2-Amino-5-chlorobenzophenone
- Names: Preferred IUPAC name (2-Amino-5-chlorophenyl)(phenyl)methanone

Identifiers
- CAS Number: 719-59-5;
- 3D model (JSmol): Interactive image;
- ChEMBL: ChEMBL1417425;
- ChemSpider: 12339;
- ECHA InfoCard: 100.010.864
- EC Number: 211-949-7;
- PubChem CID: 12870;
- UNII: FR80014ZBT;
- CompTox Dashboard (EPA): DTXSID0052463 ;

Properties
- Chemical formula: C_{13}H_{10}ClNO
- Molar mass: 231.68 g·mol^{−1}
- Hazards: GHS labelling:
- Pictograms: GHS07: Exclamation mark
- Signal word: Warning
- Hazard statements: H315, H319, H335
- Precautionary statements: P261, P264, P264+P265, P271, P280, P302+P352, P304+P340, P305+P351+P338, P319, P321, P332+P317, P337+P317, P362+P364, P403+P233, P405, P501

= 2-Amino-5-chlorobenzophenone =

Chemical compound, benzodiazepine precursor

2-Amino-5-chlorobenzophenone is a substituted benzophenone that can be used in the synthesis of benzodiazepines.

== Chemistry ==
2-Amino-5-chlorobenzophenone is a substituted derivative of benzophenone, where the hydrogen atom at the 2 position has been replaced by an amino group (–NH_{2}) and the one at the 5 position replaced with a chlorine atom.

=== Synthesis ===
Among other methods, 2-amino-5-chlorobenzophenone can be synthesized by reducing isoxazole through iron powder. This process also involves using toluene and muriatic acid.

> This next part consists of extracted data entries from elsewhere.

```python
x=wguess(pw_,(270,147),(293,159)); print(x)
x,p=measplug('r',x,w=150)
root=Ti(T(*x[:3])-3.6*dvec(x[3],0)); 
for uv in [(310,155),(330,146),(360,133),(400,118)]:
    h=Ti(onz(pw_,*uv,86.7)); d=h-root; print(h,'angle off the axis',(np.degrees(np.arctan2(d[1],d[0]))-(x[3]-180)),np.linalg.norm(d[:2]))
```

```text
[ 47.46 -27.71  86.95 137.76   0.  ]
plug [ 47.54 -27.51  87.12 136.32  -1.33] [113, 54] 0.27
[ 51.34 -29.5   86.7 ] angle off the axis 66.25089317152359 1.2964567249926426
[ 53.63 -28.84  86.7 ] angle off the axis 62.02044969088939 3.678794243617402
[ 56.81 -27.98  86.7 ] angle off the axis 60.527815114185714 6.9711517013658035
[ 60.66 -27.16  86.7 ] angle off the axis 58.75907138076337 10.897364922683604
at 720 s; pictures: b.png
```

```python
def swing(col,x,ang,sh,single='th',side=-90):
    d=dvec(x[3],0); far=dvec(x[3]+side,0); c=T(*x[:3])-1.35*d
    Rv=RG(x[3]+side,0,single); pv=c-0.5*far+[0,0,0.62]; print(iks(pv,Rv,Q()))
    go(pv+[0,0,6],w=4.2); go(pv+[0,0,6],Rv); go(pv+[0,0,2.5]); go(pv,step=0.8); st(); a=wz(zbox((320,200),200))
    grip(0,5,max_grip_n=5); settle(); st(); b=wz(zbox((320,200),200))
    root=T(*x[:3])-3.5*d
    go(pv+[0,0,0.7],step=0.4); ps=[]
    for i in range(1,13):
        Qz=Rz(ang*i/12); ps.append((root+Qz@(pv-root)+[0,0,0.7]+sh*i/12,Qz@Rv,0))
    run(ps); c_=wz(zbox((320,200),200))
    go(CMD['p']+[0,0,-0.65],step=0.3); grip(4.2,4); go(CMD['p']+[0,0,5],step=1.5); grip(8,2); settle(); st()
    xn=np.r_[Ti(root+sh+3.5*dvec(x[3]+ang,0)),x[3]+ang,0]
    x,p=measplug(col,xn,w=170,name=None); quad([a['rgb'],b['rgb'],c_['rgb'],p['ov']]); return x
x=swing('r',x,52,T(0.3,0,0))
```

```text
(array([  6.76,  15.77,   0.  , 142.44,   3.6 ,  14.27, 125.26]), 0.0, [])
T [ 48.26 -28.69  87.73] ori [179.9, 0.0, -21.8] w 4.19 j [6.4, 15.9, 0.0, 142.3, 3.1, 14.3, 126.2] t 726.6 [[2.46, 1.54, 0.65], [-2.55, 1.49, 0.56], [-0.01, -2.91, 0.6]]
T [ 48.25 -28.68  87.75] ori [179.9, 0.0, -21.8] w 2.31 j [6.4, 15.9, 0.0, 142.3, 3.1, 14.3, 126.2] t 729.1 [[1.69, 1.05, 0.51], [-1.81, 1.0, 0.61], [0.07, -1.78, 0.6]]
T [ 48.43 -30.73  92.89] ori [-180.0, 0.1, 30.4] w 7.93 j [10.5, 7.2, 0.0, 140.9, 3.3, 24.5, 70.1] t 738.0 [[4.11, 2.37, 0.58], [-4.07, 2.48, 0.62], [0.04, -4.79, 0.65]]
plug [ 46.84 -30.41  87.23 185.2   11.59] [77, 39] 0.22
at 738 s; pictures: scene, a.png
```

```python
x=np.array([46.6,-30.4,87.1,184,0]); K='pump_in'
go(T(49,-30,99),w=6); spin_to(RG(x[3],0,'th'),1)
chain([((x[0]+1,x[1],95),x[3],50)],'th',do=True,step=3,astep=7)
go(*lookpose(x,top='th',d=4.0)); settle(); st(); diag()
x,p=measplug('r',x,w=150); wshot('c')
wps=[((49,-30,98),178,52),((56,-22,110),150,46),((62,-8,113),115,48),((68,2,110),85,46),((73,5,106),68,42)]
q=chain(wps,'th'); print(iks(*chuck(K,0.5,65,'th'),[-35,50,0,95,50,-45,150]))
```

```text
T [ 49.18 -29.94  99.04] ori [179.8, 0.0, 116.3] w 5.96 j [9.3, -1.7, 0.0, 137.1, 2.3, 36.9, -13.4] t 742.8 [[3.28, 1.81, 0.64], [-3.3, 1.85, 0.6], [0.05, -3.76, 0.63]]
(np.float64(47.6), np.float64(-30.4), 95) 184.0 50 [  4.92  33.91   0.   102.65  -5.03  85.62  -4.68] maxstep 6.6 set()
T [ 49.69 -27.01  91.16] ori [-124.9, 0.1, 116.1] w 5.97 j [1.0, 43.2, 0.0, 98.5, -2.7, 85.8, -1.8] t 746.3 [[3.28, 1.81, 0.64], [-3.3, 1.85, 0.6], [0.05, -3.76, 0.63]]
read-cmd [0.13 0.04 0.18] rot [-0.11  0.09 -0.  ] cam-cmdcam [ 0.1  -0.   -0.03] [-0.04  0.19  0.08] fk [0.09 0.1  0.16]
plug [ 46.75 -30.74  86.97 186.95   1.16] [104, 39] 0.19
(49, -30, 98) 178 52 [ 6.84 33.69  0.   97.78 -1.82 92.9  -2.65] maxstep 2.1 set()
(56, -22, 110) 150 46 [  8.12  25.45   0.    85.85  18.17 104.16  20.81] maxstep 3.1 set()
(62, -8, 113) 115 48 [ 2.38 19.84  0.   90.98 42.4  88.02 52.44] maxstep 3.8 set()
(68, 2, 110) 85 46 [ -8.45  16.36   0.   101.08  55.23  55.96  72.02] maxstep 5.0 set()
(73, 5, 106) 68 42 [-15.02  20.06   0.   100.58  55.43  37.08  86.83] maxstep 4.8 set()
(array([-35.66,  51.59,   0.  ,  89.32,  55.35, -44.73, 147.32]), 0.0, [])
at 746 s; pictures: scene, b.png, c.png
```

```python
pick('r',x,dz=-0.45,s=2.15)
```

== Synthesis of benzodiazepines ==
2-Amino-5-chlorobenzophenone and its derivatives can be used to produce benzodiazepines, a few examples are listed below;

=== Prazepam ===
Prazepam can be produced by the acylation of 2-amino-5-chlorobenzophenone with cyclo-propanecarbonyl chloride and triethylamine, 2-cyclopropylmethylamino-5-chlorobenzhydrol is then obtained by using lithium aluminium hydride as a reducing agent, this product is then oxidized by using manganese dioxide. The resulting compound goes another acylation reaction using phthalimidoacetyl chloride and finally treated with hydrazine hydrate to produce prazepam.

=== Lorazepam ===
Lorazepam can be made using 2-amino-2′,5-dichlorobenzophenone (a derivative of 2-amino-5-chlorobenzophenone), which is first reacted with hydroxylamine, the obtained product is then reacted with chloroacetyl chloride to give 6-chloro-2-chlormethyl-4-(2′-chlorophenyl)quinazolin-3-oxide, a reaction with methylamine produces ring expansion and rearrangement, which forms 7-chloro-2-methylamino-5-(2′-chlorphenyl)-3H-1,4-benzodiazepin-4-oxide, acetylation with acetic anhydride gives a product which goes under hydrolysis by reacting it with hydrochloric acid, this gives 7-chloro-5-(2′-chlorophenyl)-1,2-dihydro-3H-1,4-benzodiazepin-2-on-4-oxide, a second reaction with acetic anhydride gives 7-chloro-1,3-dihydro-3-acetoxy-5-(2′-chlorphenyl)-2H-benzodiazepin-2-one, the last step involves hydrolysis of this product under sodium hydroxide to give lorazepam.

=== Chlordiazepoxide ===
To make chlordiazepoxide, 2-amino-5-chlorobenzophenone is first reacted with hydroxylamine, the resulting product is then reacted with chloracetyl chloride in acetic acid, resulting in 6-chloro-2-chloromethyl-4-phenylquinazolin-3-oxide, reaction with methylamine gives chlordiazepoxide.